Monday, November 18, 2013

Fasting & Social Justice

When I think of a day of fasting, I often equate it with doing nothing but sitting home and praying.  Praying is important (and I get that it goes hand in hand with fasting), but when I just pray, my mind goes straight to the food in my cupboards, and I want to go eat something.  When my mind starts thinking food, my stomach is alerted to wanting something substantial, and it starts growling.  The Lord NEVER MEANT for us to sit around and do nothing.  In Matthew 6:16-18, when Jesus talked about fasting, he assumed we’d still be with people, so he instructed us not to put on a gloomy face (in order to be seen by others as fasting).  Not only did Jesus assume we’d fast, and pray, but he assumed we’d be doing something significant on the day of our fast…  What?

I went back and read Isaiah 58, focusing on verses 6-12.  God leaves nothing to the imagination, and certainly, no reason to wonder or be confused.  In verse 6, he starts off with a question, “Is this not the fast which I choose…?”  Then, he explains.  The next six verses are all about what we would call “social justice.”  Our God is a God of one-anothering.  When we fast, we aren’t supposed to turn inward, sit idly around, and do nothing.  When we fast, we are supposed to be about other people.  We are to practice righteousness, by being service oriented, and loving on others. 

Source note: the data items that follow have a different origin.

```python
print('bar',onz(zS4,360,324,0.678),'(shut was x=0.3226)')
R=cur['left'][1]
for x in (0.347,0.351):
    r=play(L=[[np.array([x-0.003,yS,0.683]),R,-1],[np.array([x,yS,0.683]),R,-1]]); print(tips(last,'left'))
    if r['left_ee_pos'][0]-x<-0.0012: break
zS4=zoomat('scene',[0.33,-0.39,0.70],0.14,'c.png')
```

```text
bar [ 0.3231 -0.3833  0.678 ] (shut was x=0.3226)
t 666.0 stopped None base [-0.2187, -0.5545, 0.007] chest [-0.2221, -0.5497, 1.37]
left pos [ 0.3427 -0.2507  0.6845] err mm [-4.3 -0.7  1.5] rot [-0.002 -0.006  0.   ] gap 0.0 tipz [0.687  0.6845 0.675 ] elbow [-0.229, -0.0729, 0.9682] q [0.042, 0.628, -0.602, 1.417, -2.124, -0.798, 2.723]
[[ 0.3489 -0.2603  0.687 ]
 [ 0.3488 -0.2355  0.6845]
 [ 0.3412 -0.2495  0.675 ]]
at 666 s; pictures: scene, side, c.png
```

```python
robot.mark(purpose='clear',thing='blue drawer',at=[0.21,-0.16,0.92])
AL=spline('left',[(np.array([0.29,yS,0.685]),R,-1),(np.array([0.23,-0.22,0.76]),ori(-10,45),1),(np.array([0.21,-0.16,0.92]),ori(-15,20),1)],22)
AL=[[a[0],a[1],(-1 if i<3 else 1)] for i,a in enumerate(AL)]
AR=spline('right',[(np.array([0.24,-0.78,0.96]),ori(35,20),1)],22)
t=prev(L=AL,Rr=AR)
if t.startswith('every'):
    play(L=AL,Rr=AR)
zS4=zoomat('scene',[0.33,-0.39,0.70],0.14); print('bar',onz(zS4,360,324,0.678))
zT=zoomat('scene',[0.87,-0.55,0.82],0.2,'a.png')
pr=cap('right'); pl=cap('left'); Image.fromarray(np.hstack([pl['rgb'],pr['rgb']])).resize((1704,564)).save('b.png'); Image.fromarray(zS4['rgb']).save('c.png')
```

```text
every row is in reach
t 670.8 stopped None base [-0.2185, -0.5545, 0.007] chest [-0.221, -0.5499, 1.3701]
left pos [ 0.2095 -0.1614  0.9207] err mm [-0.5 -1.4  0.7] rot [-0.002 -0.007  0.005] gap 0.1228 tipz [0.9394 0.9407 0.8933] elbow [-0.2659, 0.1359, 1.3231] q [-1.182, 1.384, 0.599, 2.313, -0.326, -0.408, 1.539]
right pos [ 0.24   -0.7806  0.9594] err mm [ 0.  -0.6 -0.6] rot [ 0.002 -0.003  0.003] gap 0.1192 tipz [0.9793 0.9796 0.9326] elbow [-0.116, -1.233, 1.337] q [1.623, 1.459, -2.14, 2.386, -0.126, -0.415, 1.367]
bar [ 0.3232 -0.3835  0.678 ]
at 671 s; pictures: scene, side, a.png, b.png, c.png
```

I’ll be honest here.  When I think of social justice, I think enablement.  Too often I go to that place of skepticism where doing for others means taking care of them in such a way that I shoulder responsibility for them instead of giving the kind of care that helps them do better, be better, and own their own responsibility.  It’s just MY opinion that sometimes we, as a nation, and, yes, as believers have mixed up the difference between taking care and giving care.  There is a difference!  One makes me feel responsible "to fix"someone's life, and will wear me out.  The other gives encouragement and direction that provides enough care to help someone move forward of their own accord, and no one wears out.  I don’t think attempting to fix anything for someone else is pleasing to the Lord, especially if it leads to exhaustion.  We need to maintain enough energy to keep-on-keeping-on for Kingdom’s sake.

Yet, I have so moved to one extreme that I’ve forgotten the call of the Lord to reach out in love and Christ-like service.  The Lord is not happy with that either.  So he tells us the kinds of things he’d like to see on our fasting days.  I’ll summarize, but be sure to read Isaiah 58.  Ways to serve:
  • Do something to work against injustice (unfair practices)
  • Find a ministry that helps others who are being exploited
  • Share your food with the hungry
  • Clothe those who are ill-clad
  • Be available to your own families
  • Quit blaming victims/others (offer forgiveness)
  • Be generous to one in need
  • Look for someone who is in an “empty place” and find a way to “fill their plate”
  • Bring sunlight to one who is in darkness
  • Quit gossiping about other people’s sins  (ouch)
  • Ask the Lord for direction…bow the knee, for the Lord will continually guide you (verse 11).

In every spiritual practice of righteousness-training that Jesus mentions in Matthew 6, he talks about a reward.  If we practice for righteousness in the way he has lined out, we are rewarded.  He never tells us how.  The prophet Isaiah, writing the words of the Lord-God, does.  I love what he says to us:

If you give yourself… then, your healing will come speedily, and your righteousness will go before you; …then your gloom will become like midday, the Lord will continually guide you, and satisfy your desire in scorched places, and give strength to your bones; and you will be like a watered garden, and like a spring of water whose waters do not fail. (8, 11)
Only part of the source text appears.